Elle avait encore un autre espoir auquel elle donna bientôt le nom de certitude, et qui lui faisait supporter et la prolongation de son séjour à Norland, et la froideur presque méprisante de sa belle-fille, et tous les désagrémens d’un séjour où naguère elle était maîtresse ; et cet espoir qui devint bientôt pour elle une réalité, était fondé sur l’attachement que M. Edward Ferrars, le frère de madame John Dashwood, paraissait avoir pour sa fille aînée, la sage et prudente Elinor. Ce jeune homme avait accompagné sa sœur et son beau-frère à Norland ; depuis il y avait passé la plus grande partie de son temps, et il était facile de voir ce qui le retenait.

Bien des mères auraient encouragé ce sentiment par des motifs d’intérêt, car M. Edward Ferrars était le fils aîné d’une famille très-riche, et son père était mort depuis long-temps ; d’autres l’auraient réprimé par des motifs de prudence, car Edward Ferrars dépendait absolument de sa mère, à qui, à l’exception d’une très-petite somme, la fortune entière appartenait.

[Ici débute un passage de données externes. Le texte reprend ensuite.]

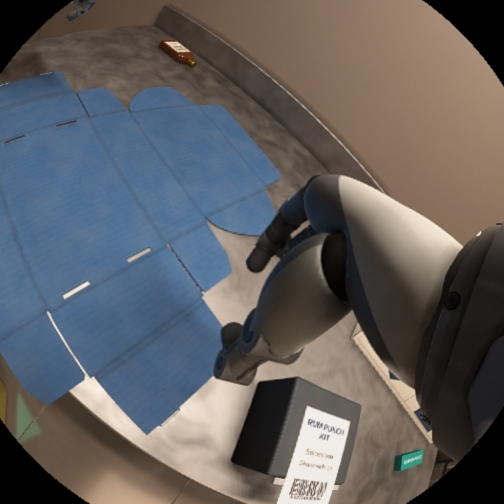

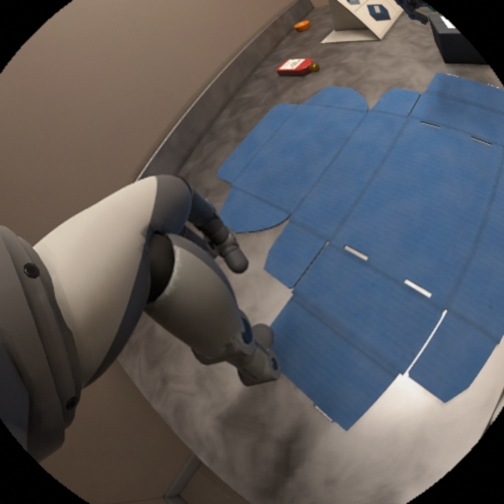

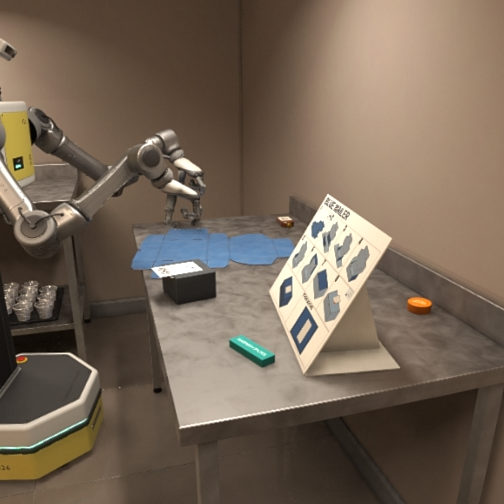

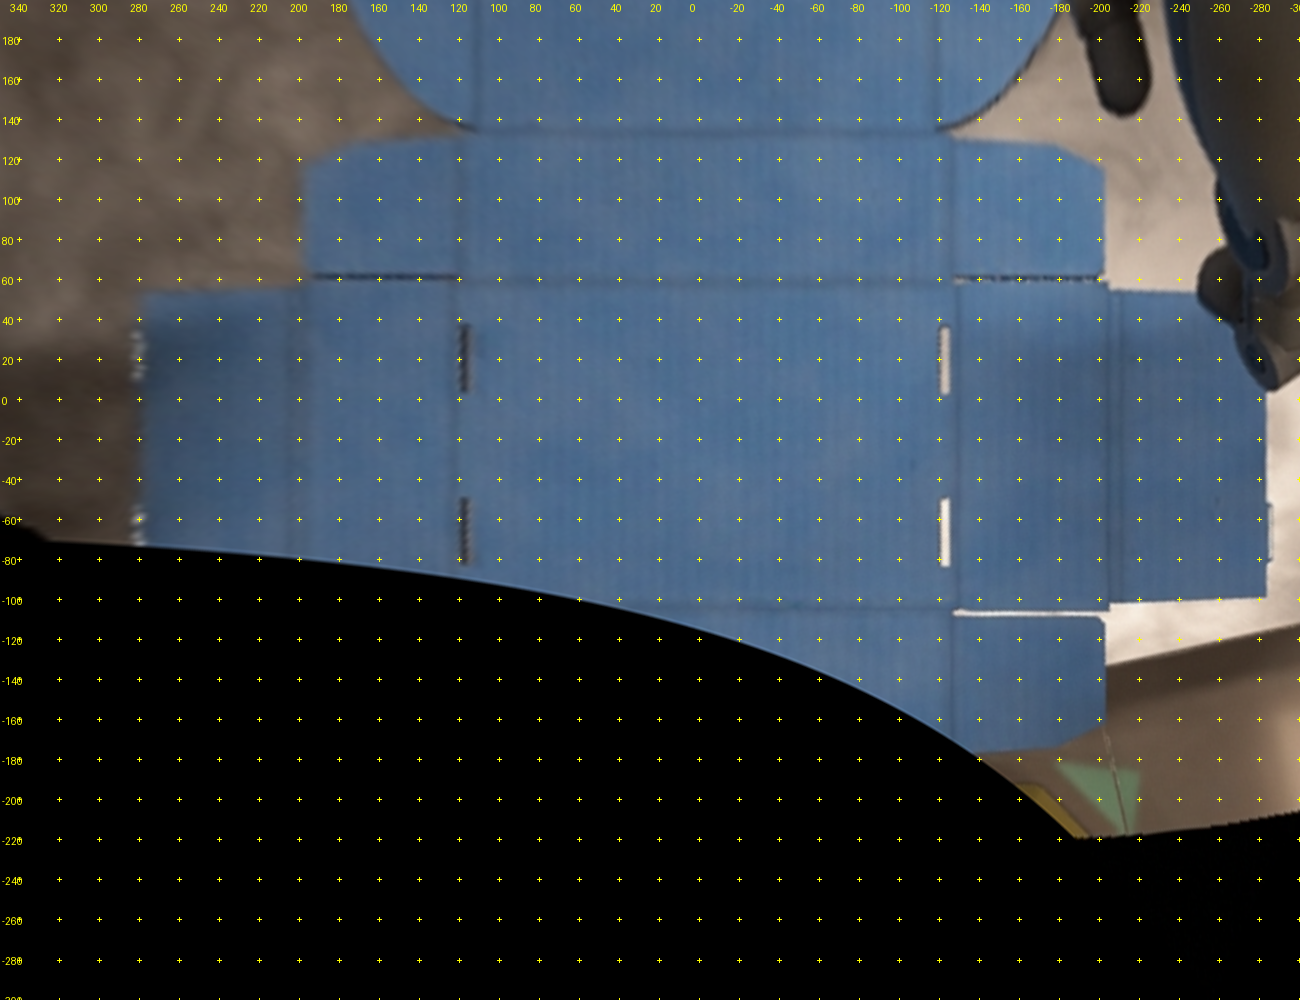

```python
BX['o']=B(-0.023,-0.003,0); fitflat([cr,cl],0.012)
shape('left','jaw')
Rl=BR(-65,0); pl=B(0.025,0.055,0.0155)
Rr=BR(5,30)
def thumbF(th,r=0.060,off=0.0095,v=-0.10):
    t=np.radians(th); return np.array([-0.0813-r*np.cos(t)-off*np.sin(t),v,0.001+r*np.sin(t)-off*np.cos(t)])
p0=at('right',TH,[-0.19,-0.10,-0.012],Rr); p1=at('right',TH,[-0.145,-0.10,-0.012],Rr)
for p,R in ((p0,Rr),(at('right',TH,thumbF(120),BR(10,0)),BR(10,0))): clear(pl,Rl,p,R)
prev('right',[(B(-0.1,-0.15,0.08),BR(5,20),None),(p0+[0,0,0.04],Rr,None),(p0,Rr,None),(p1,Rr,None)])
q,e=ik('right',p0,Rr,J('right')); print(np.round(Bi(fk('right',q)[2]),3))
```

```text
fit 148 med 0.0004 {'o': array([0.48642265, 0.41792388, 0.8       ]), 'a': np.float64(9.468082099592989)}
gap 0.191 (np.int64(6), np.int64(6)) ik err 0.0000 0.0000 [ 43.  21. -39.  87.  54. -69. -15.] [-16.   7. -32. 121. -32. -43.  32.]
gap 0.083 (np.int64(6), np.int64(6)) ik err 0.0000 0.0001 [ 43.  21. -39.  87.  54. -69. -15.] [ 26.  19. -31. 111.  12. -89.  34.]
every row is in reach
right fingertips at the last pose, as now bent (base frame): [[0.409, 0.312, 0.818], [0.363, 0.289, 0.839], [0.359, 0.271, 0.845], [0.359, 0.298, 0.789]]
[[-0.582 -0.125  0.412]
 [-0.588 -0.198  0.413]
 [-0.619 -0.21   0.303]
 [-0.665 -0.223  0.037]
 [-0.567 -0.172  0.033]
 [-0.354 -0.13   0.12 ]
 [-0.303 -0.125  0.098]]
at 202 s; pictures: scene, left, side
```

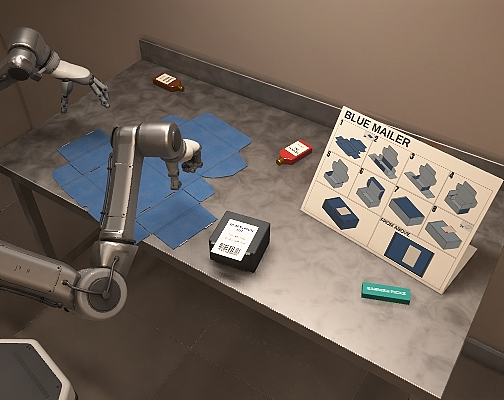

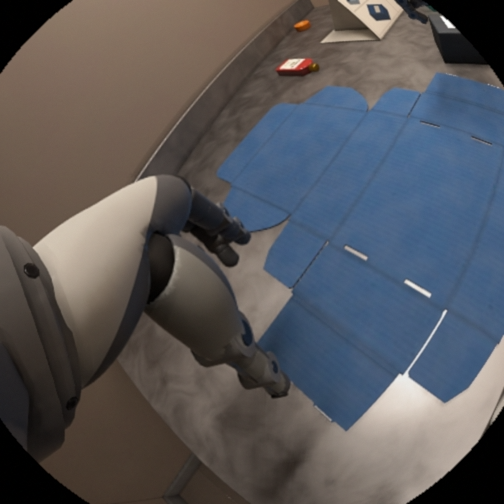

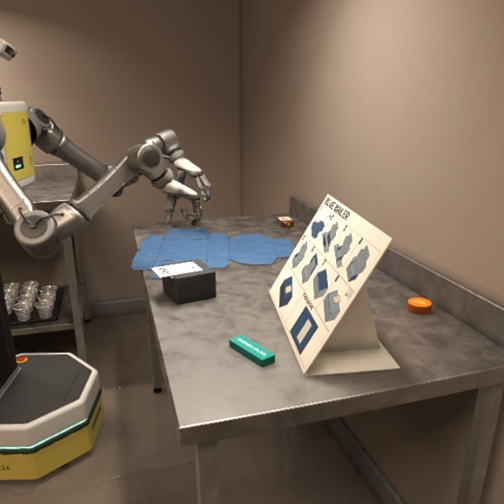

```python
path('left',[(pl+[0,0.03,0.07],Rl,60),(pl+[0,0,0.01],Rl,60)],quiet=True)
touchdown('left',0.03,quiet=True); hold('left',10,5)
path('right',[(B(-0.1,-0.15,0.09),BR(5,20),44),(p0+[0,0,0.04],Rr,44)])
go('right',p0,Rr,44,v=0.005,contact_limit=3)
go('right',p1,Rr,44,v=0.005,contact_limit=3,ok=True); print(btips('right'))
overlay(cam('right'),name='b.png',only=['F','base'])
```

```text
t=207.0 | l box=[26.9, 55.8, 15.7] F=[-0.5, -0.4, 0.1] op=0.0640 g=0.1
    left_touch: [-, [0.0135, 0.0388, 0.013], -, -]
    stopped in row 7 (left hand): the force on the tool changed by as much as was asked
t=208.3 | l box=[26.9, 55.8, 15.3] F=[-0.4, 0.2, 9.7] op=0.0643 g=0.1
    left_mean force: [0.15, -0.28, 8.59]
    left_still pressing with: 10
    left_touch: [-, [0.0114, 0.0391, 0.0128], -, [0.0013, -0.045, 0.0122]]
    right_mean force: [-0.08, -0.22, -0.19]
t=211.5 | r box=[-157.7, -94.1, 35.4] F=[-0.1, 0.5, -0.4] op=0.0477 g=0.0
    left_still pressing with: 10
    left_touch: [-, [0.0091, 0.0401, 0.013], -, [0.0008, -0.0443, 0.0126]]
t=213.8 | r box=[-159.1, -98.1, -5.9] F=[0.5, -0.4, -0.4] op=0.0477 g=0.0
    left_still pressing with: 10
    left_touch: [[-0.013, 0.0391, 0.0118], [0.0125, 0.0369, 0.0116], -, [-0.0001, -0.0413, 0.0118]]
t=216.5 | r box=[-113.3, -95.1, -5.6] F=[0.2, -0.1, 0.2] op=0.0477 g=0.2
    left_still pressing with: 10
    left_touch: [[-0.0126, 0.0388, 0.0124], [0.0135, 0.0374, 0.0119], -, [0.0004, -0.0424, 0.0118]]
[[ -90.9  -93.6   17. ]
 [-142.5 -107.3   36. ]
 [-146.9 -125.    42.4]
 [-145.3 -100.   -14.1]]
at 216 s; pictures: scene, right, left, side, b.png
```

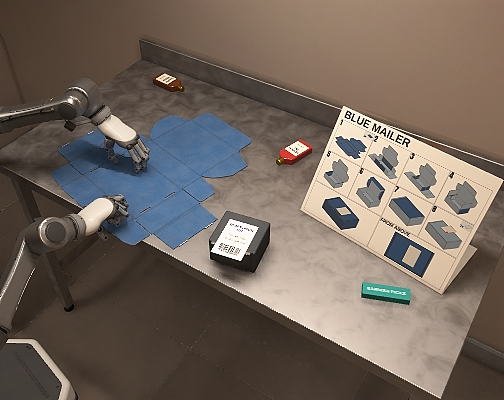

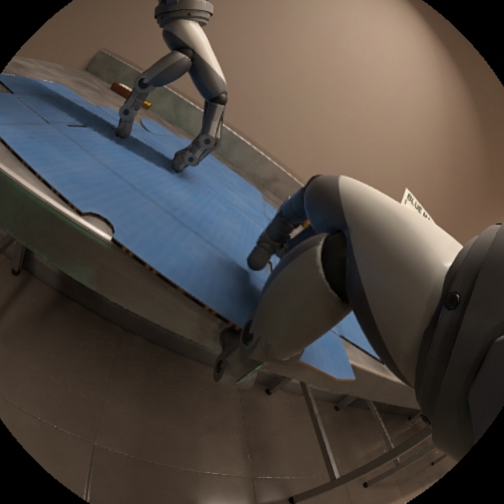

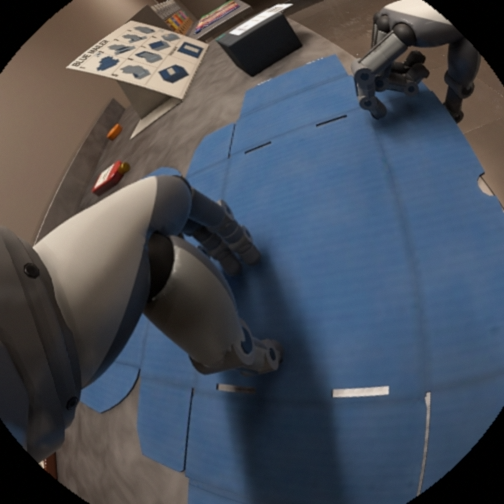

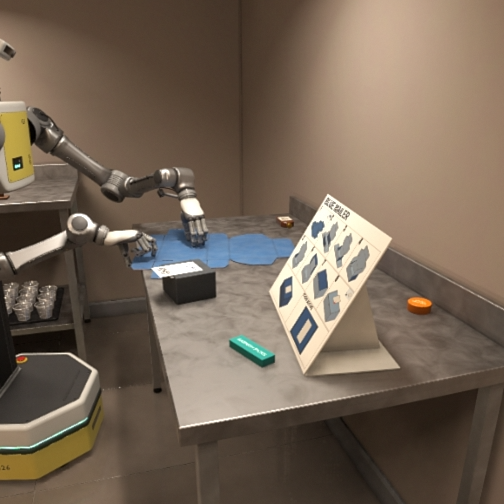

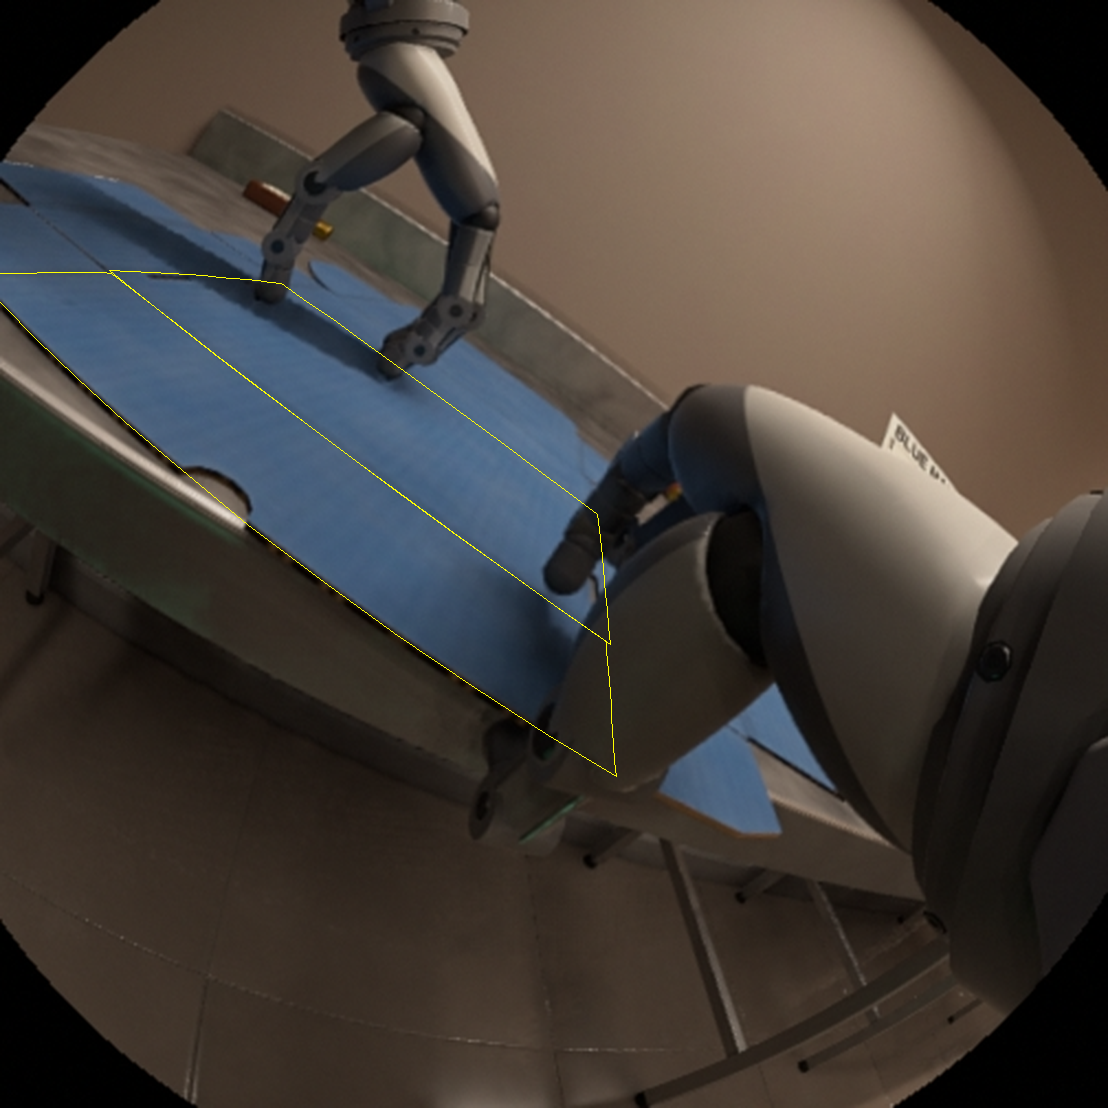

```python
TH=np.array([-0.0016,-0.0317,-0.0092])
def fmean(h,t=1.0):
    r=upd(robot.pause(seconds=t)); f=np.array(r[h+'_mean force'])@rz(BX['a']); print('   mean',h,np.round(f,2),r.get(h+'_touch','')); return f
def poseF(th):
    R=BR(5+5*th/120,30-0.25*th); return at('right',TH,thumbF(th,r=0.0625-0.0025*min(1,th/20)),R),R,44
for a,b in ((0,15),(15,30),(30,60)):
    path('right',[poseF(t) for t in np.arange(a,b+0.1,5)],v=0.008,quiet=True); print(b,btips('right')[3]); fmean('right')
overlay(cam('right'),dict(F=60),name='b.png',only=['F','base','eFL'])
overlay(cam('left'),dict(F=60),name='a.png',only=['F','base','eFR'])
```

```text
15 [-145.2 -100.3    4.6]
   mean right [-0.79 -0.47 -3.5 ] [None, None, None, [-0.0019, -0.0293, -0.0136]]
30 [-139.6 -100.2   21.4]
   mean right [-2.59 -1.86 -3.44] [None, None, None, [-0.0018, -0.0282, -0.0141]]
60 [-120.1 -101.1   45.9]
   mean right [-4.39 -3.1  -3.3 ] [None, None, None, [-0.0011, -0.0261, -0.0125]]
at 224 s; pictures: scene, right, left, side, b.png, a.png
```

Elle pouvait en disposer suivant sa volonté, et madame Ferrars n’aurait certainement pas approuvé les liaisons de son fils avec une jeune personne sans biens. Mais madame Dashwood n’était ni intéressée ni prudente ; la richesse d’Edward et sa dépendance ne se présentèrent pas une fois à sa pensée. Elle vit seulement qu’il paraissait aimable, qu’il aimait sa fille, qu’Elinor ne repoussait pas ses soins ; il ne lui en fallait pas davantage pour décider dans sa tête qu’ils devaient être unis. Suivant ses principes, la différence de fortune était la chose du monde la plus indifférente quand les cœurs étaient d’accord, et qu’il y avait des rapports de caractère. Edward avait senti tout le mérite d’Elinor, ce qui prouve qu’il en avait lui-même, et du même genre, et que plus rien ne pourrait les séparer.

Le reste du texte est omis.